Homélie du 12 octobre 2020

« Cette génération est une génération mauvaise » : est mauvais ce qui n’est pas bon, c’est-à-dire ce qui s’est écarté de la voie du bien, et donc : ce qui est dévoyé. C’est le sens du terme hébreu « Hatta », qui désigne le péché. « Cette génération est mauvaise » parce que, non seulement elle refuse de reconnaître le temps où Dieu la visite, mais elle prétend le mettre à l’épreuve en réclamant « un signe ». La génération dont parle Jésus n’est pas seulement celle de ses contemporains juifs : le terme désigne d’une manière bien plus vaste toutes les générations issues de notre pauvre humanité marquée par le péché. Tous nous sommes atteints d’une terrible maladie : la duplicité du cœur, que la Bible désigne par le terme hébreu « Awon » – traduit également par « péché ». Comme « la foule » que le prophète Elie interpelle sur le mont Carmel, nous « plions le genou de deux côtés » (1 R 18, 21), du côté de l’Evangile et du côté de nos Baals ; nous nous trouvons mille « bonnes raisons » pour ne pas suivre le Seigneur dans la radicalité qui devrait s’imposer à nous, si du moins nous avons vraiment compris l’enjeu de sa venue parmi les hommes.

Tous pécheurs qu’ils étaient, les gens de Ninive méritent notre admiration par la promptitude avec laquelle ils se sont convertis à l’appel de Jonas – ce prophète étranger venu leur annoncer un message de malheur. Leur attitude prouve qu’au cœur même de leur perversion, ils avaient néanmoins gardé la lampe de leur conscience allumée : sans chercher à « tricher », ils se sont reconnus pécheurs et n’ont pas contesté le bien-fondé du châtiment qui leur était annoncé. Bien plus : la vigueur de leur repentance prouve qu’ils n’avaient pas enfermé Dieu dans l’image d’un justicier intransigeant, sans quoi ils n’auraient pas nourri l’espoir de le fléchir. Etonnamment, les habitants de Ninive, ville païenne réputée pour sa perversion, semblent avoir une intuition plus juste de Dieu que les fils de la promesse. Reconnaissant la pertinence des avertissements de Jonas, ils l’écoutent comme un envoyé de Dieu, sans demander d’autre « signe » que celui de la parole de ce prophète faisant irruption inopinément dans leur ville pour annoncer sa destruction. Cette humilité, accompagnée d’une prompte conversion, va attirer sur eux la miséricorde divine, alors que nos lenteurs à croire et à nous repentir empêchent le Seigneur de nous faire grâce comme il le désire.

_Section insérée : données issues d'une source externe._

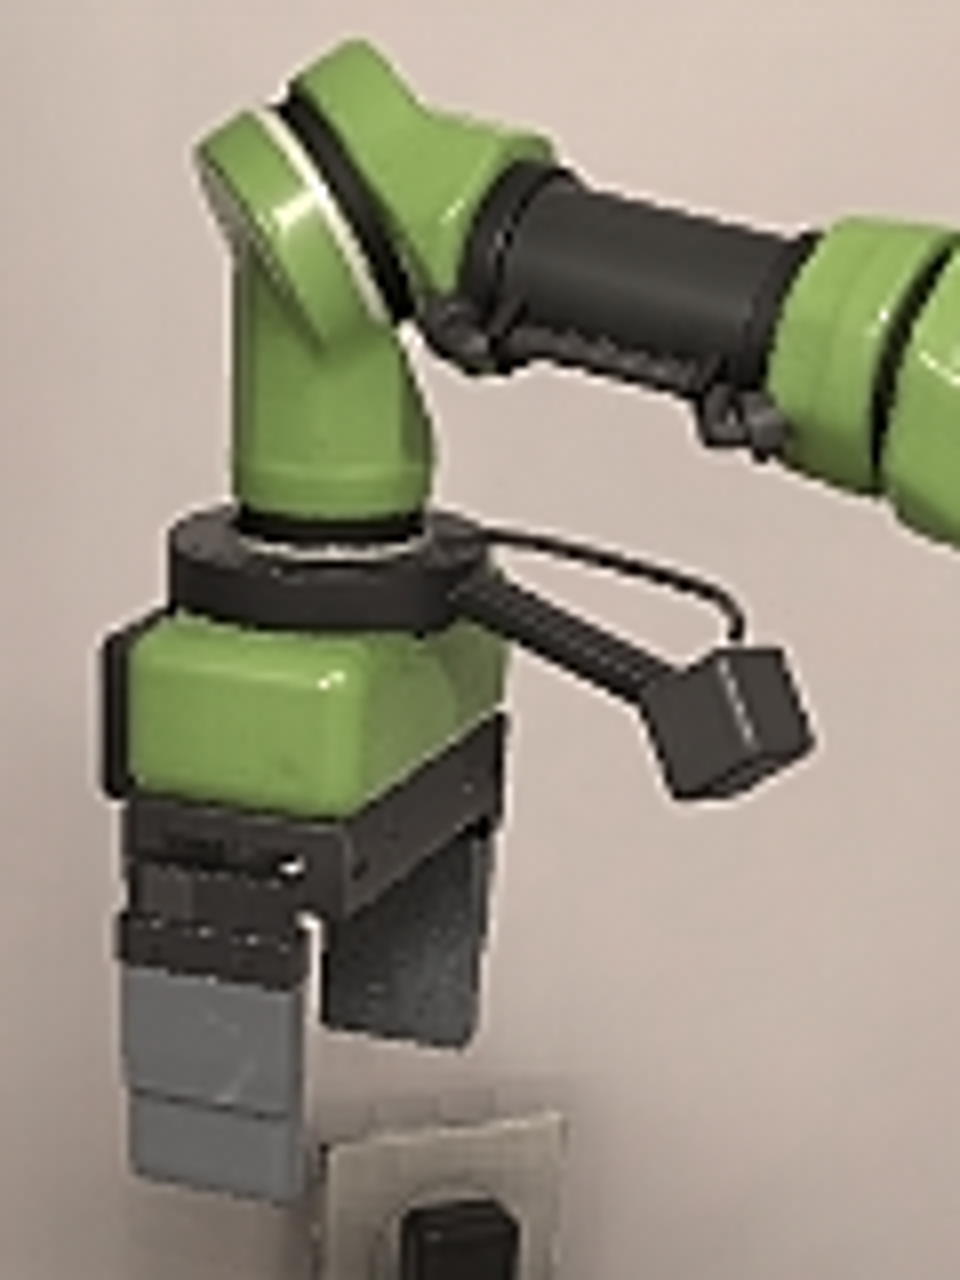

Aux Ninivites s’applique la béatitude que Jésus vient de prononcer dans le verset qui précède immédiatement la péricope de ce jour :

Heureux ceux qui écoutent la parole de Dieu et qui l’observent (Lc 11, 28).

Si la Parole de Dieu transmise par le prophète Jonas est capable de conduire ces païens à la conversion salutaire, combien plus celle du Verbe incarné a-t-elle la puissance de nous sanctifier, quel que soit le triste état dans lequel nous ont conduit nos fautes. Encore faut-il que nous écoutions le Seigneur avec la disponibilité de cœur qui permette à sa Parole de porter son fruit dans nos vies ; ce qui suppose que nous renoncions à nos tergiversations pour nous livrer au mystère de la croix, « folie pour ceux qui vont vers leur perte, mais pour ceux qui vont vers leur salut, pour nous, elle est puissance de Dieu » (1 Co 1, 18).

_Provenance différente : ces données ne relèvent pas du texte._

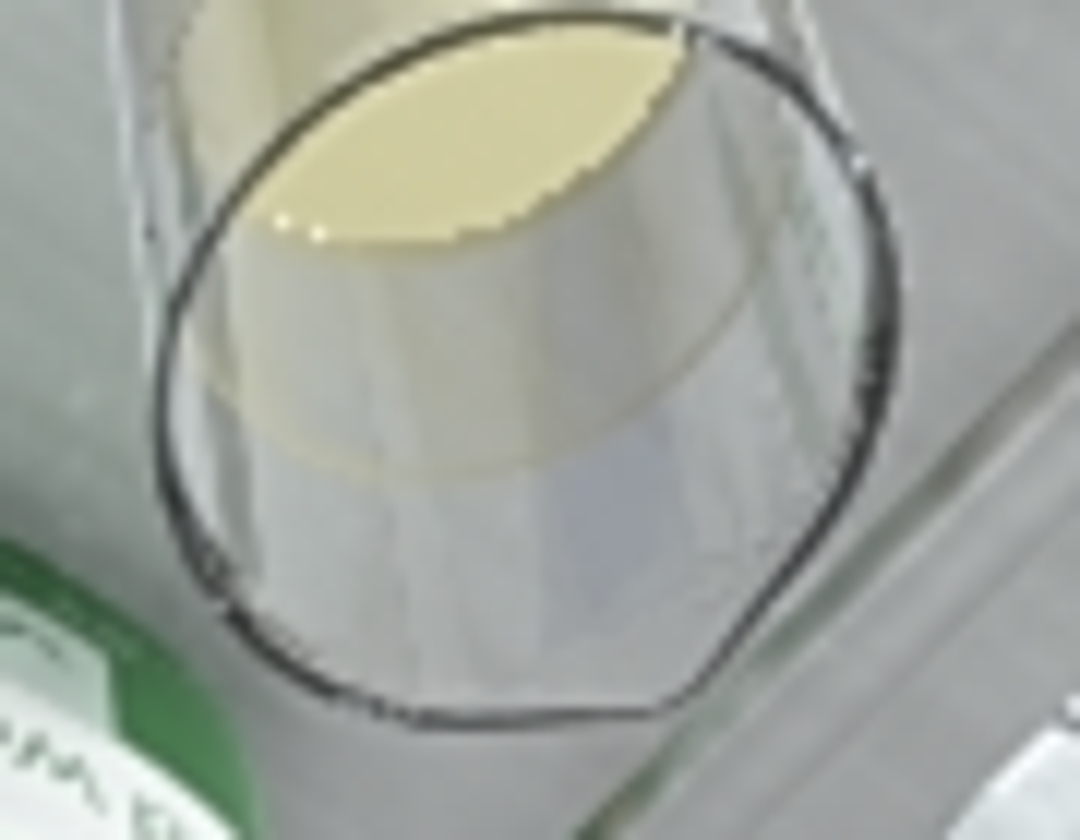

Seigneur Jésus, garde-nous de te mettre à l’épreuve en exigeant que tu te révèles dans notre vie selon nos désirs un peu courts. Apprends-nous à écouter ta Parole qui résonne au fond de nos cœur et donne-nous la force de la mettre en pratique. Que dans l’obéissance de la foi, nous nous laissions convertir à ta présence, toi le tout-proche, l’Emmanuel, Dieu avec nous, germe de vie éternelle enfoui dans la terre de notre quotidien.